Стаи витютней пролетали над нами; по дороге прохаживались степные кулики, с красным носом и красными ногами, называемые сороками по цвету их перьев; время от времени вспархивал из-под тарантаса испуганный стрепет, и поминутно выскакивали из нор своих суслики и свистели, сидя на задних лапках. На все это мы почти не обращали внимания, будучи заняты лишь мыслию о сайгаках. Часов в девять вечера мы приехали в Сухореченскую крепость и остановилась у станичного атамана. Перед его домом казаки забавлялись стрелянием в цель из длинных винтовок с крошечным калибром и с присошкой о двух остриях, приделанной к ложу. Настрелявшись с ними вдоволь и выкупавшись в Урале, мы легли на дворе на свежем сене и заснули под говор атамана, рассказывавшего нам, как его взяли в плен киргизы и как он от них убежал.

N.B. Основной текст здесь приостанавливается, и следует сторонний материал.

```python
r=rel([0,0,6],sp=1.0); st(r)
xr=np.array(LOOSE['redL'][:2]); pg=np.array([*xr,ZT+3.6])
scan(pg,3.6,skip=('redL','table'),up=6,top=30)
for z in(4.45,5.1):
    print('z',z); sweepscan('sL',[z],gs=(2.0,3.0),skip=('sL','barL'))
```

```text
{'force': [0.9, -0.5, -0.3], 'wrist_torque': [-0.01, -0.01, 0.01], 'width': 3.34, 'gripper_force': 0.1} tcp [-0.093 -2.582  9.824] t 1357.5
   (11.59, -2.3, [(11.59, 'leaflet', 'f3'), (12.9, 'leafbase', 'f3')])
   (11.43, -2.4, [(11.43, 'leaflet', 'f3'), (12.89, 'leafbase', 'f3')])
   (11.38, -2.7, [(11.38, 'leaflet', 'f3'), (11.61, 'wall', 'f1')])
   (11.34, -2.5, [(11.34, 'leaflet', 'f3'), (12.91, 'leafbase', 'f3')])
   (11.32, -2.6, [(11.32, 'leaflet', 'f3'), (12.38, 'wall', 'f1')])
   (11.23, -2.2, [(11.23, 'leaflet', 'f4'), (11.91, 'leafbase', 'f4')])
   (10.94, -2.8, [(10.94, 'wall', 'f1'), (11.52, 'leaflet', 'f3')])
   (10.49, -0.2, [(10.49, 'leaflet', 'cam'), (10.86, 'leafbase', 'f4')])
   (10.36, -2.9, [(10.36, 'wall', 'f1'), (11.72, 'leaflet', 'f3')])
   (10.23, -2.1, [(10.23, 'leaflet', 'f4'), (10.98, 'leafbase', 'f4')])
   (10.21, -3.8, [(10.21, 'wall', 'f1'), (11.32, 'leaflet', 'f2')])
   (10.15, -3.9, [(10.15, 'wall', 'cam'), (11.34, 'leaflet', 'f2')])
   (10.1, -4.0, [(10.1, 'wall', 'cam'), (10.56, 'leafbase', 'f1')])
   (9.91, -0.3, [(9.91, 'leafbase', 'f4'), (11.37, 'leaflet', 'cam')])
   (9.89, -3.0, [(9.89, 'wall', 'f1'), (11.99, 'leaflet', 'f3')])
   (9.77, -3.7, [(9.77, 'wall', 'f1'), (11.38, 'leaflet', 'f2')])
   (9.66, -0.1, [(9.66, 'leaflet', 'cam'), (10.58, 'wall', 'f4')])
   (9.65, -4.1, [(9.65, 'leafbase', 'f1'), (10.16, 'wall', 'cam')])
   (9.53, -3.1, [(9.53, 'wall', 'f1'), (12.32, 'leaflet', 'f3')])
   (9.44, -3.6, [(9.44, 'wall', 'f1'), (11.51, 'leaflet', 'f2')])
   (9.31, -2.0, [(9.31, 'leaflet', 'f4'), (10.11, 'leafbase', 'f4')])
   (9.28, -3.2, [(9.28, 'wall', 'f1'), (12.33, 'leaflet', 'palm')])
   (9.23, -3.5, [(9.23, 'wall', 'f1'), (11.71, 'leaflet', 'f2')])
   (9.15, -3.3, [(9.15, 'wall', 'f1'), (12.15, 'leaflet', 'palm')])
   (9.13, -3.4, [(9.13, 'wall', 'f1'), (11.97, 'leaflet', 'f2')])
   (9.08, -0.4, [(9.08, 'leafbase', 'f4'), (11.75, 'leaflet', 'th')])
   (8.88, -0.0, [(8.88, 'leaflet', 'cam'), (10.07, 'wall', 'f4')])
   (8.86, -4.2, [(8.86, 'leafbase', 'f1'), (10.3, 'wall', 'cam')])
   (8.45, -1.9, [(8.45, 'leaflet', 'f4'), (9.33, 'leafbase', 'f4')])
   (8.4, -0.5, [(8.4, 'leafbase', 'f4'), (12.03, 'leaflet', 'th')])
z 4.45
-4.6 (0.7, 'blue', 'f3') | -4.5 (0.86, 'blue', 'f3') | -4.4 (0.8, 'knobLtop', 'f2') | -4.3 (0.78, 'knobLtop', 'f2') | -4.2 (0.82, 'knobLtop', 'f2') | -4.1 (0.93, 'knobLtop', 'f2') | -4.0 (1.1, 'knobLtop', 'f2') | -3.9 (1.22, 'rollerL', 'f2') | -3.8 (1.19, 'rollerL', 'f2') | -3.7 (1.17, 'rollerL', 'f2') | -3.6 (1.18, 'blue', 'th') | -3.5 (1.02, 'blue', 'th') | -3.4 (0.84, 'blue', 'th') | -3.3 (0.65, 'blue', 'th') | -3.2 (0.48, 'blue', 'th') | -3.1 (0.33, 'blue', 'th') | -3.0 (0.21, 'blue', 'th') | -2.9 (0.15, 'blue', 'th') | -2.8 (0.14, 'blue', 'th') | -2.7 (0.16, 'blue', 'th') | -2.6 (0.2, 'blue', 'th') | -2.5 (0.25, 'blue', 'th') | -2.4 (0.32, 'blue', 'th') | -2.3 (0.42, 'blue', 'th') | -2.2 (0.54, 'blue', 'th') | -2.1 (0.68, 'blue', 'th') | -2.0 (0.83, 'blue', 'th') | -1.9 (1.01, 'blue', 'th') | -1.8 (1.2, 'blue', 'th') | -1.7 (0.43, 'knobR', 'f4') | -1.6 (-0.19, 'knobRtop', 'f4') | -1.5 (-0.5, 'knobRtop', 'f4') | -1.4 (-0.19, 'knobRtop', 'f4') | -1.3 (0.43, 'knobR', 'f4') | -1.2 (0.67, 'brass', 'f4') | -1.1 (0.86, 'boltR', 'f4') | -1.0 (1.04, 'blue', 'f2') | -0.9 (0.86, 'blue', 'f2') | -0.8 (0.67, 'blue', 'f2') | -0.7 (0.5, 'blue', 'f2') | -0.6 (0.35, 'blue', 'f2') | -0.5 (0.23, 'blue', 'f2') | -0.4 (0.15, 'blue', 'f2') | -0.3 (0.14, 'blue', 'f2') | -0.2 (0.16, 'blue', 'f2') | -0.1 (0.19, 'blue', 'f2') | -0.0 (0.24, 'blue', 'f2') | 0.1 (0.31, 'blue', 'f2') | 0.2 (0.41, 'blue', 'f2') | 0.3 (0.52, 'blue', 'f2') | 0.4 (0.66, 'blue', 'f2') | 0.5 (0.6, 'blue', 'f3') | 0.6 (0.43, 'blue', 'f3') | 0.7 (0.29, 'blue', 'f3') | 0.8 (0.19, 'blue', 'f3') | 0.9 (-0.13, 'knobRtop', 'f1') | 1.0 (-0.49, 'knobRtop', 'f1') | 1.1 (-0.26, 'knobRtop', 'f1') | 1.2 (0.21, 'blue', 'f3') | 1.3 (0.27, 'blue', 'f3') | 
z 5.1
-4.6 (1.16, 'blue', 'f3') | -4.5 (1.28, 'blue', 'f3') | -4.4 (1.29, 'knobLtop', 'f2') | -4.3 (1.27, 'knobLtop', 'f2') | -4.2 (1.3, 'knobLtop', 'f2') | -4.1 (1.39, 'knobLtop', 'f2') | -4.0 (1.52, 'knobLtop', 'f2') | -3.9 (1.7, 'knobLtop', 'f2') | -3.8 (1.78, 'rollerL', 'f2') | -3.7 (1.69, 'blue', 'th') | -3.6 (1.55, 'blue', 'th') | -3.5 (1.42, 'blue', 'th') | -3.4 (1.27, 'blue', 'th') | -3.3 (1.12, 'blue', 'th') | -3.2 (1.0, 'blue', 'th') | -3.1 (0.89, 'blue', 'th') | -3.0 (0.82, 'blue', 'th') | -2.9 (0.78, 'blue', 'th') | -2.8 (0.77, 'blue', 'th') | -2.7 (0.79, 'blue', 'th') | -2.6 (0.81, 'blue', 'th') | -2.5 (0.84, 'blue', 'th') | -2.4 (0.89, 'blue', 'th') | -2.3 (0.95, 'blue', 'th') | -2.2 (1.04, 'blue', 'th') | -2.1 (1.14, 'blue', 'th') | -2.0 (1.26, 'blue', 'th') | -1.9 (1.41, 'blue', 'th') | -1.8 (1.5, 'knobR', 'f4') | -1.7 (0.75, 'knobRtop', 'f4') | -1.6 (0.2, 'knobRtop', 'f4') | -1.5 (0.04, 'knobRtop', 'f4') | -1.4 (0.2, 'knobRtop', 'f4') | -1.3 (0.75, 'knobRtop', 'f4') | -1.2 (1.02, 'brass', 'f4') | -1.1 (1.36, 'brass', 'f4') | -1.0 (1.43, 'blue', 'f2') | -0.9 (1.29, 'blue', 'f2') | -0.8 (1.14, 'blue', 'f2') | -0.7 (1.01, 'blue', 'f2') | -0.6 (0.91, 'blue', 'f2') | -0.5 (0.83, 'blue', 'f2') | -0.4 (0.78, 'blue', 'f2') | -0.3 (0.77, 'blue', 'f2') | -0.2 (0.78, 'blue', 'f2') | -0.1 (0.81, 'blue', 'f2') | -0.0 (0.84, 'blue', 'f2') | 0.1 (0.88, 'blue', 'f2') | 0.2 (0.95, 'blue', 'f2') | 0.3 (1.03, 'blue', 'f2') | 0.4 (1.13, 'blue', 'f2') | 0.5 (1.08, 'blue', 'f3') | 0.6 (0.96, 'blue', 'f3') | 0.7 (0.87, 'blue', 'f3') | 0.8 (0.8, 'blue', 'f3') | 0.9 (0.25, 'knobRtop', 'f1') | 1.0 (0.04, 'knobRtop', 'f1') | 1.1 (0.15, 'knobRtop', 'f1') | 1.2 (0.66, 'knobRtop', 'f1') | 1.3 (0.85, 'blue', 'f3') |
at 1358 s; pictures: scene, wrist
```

Солнце едва начинало всходить, а тарантас наш уже ехал по берегу Урала, окруженный конвоем башкирцев. Переезд через реку был как нельзя более живописен. Крутые берега, утесы, тарантас, до половины колес погруженный в воду, прыгающие лошади, башкирцы, вооруженные луками, наши ружья и сверкающие кинжалы, все это, освещенное восходящим солнцем, составляло прекрасную и оригинальную картину. Урал в этом месте не широк, но так быстр, что нас едва не унесло течением. На другой стороне степь приняла совершенно новый вид. Дорога скоро исчезла, и мы ехали целиком по крепкой глинистой почве, едва покрытой сожженною солнцем травою. Степь рисовалась перед нами во всем своем необъятном величии, подобная слегка взволнованному морю. Тысяча разноцветных оттенков бороздили ее в разных направлениях; в иных местах стлался прозрачный пар, через другие бежали тени облаков, и все казалось в движении, хотя ничего не поражало нашего слуха, кроме стука колес и конского топота. Вдруг один башкирец остановил коня и протянул руку. Последовав глазами направлению его пальца, я увидел несколько светло-желтых точек, движущихся на горизонте: то были сайгаки. Один из нас сел на башкирскую лошадь, в надежде, что успеет как-нибудь к ним подъехать, но едва сайгаки увидели эти приготовления, как пустились бежать, несмотря, что нас разделяло несколько верст. Мы продолжали путь и вскоре стали различать кибитки, расположенные у подножия высокого и длинного утеса синего и лилового цвета, который, как я узнал после, назывался Кук-Таш, то есть синий камень, и состоял из яшмы. Тут был приготовленный для нас стан. Несколько казаков выехали к нам навстречу, и между ними хорунжий Иван Иванович, заведовавший на кочевке всеми охотами. Известия о сайгаках были самые удовлетворительные. Казаки говорили, что им нет и числа и что не помнят, когда бы их приходило на линию такое множество. Они полагали, что засухи вытеснили их из самой глубины степей и заставили искать прохлады вблизи от Урала.